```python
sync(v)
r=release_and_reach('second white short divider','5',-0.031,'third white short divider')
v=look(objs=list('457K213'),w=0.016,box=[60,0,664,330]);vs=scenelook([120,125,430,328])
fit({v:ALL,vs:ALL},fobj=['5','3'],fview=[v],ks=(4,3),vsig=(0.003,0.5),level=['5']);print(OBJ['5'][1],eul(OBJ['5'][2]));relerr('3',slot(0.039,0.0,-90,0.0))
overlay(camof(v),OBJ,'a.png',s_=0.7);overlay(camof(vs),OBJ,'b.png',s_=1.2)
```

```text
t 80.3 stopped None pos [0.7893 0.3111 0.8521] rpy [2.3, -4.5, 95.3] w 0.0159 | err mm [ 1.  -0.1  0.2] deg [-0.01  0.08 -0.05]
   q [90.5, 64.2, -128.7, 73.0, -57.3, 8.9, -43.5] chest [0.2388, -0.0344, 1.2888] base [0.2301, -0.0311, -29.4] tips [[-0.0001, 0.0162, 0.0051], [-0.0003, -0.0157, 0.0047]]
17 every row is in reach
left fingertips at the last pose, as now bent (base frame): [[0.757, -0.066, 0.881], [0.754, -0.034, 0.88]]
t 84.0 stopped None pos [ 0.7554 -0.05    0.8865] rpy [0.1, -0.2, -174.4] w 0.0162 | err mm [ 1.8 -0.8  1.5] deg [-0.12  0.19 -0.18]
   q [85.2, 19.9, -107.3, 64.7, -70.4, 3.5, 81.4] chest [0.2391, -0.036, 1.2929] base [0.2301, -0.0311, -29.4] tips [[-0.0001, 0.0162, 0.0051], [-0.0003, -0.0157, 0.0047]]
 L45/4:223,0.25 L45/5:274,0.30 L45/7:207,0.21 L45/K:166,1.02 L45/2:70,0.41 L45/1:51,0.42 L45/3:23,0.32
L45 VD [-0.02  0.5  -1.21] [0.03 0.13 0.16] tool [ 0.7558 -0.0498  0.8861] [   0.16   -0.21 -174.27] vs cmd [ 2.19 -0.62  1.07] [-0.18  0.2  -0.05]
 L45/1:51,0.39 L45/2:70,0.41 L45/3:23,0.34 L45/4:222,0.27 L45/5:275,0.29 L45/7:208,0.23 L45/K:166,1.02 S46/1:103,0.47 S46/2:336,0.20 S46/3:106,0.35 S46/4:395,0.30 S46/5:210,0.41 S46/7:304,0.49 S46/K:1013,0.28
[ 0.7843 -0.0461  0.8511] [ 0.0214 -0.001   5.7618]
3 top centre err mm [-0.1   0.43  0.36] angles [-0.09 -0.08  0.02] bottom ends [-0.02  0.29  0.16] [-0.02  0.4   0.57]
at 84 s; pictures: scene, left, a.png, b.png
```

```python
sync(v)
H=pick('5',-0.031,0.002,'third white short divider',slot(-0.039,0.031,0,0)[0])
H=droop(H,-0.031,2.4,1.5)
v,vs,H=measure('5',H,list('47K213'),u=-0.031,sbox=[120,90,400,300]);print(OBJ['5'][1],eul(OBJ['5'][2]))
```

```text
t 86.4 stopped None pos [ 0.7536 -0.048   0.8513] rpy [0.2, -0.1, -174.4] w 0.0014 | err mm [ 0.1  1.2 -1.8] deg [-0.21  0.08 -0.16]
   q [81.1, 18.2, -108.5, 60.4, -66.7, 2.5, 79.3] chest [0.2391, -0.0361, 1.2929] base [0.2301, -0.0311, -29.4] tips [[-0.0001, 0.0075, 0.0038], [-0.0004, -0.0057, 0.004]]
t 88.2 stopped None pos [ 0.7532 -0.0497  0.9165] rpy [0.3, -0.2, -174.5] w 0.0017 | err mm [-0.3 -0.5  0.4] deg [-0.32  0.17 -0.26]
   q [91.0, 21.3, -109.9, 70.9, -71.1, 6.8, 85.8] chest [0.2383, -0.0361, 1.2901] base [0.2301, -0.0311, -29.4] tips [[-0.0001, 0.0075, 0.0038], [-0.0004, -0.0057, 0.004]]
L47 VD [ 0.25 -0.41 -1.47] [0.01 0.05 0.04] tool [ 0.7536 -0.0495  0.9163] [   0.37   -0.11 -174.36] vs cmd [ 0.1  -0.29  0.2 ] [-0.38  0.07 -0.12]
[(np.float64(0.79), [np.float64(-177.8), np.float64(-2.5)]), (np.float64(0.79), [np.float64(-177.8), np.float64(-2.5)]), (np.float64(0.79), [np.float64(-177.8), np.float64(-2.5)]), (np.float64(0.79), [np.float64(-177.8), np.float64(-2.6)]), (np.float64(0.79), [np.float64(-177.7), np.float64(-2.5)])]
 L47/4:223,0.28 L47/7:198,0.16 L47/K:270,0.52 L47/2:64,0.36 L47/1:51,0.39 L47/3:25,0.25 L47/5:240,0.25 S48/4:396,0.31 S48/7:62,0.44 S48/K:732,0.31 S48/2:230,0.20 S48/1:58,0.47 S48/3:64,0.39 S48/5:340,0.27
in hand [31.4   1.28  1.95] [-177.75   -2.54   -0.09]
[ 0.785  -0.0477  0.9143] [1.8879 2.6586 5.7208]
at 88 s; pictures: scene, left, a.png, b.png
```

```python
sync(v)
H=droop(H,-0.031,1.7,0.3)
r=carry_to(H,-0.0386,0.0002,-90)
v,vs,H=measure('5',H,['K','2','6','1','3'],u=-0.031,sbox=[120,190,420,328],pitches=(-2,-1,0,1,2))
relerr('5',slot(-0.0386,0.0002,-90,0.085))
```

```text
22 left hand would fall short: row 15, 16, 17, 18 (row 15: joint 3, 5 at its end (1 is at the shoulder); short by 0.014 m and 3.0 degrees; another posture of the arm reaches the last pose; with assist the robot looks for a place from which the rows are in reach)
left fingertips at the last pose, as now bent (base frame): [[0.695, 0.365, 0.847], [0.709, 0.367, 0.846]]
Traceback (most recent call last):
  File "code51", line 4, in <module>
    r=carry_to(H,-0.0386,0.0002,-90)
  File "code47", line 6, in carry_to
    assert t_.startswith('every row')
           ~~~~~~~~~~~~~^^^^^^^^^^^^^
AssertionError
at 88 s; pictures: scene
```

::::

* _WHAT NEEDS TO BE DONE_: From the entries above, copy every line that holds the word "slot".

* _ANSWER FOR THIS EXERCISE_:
fit({v:ALL,vs:ALL},fobj=['5','3'],fview=[v],ks=(4,3),vsig=(0.003,0.5),level=['5']);print(OBJ['5'][1],eul(OBJ['5'][2]));relerr('3',slot(0.039,0.0,-90,0.0))
H=pick('5',-0.031,0.002,'third white short divider',slot(-0.039,0.031,0,0)[0])
relerr('5',slot(-0.0386,0.0002,-90,0.085))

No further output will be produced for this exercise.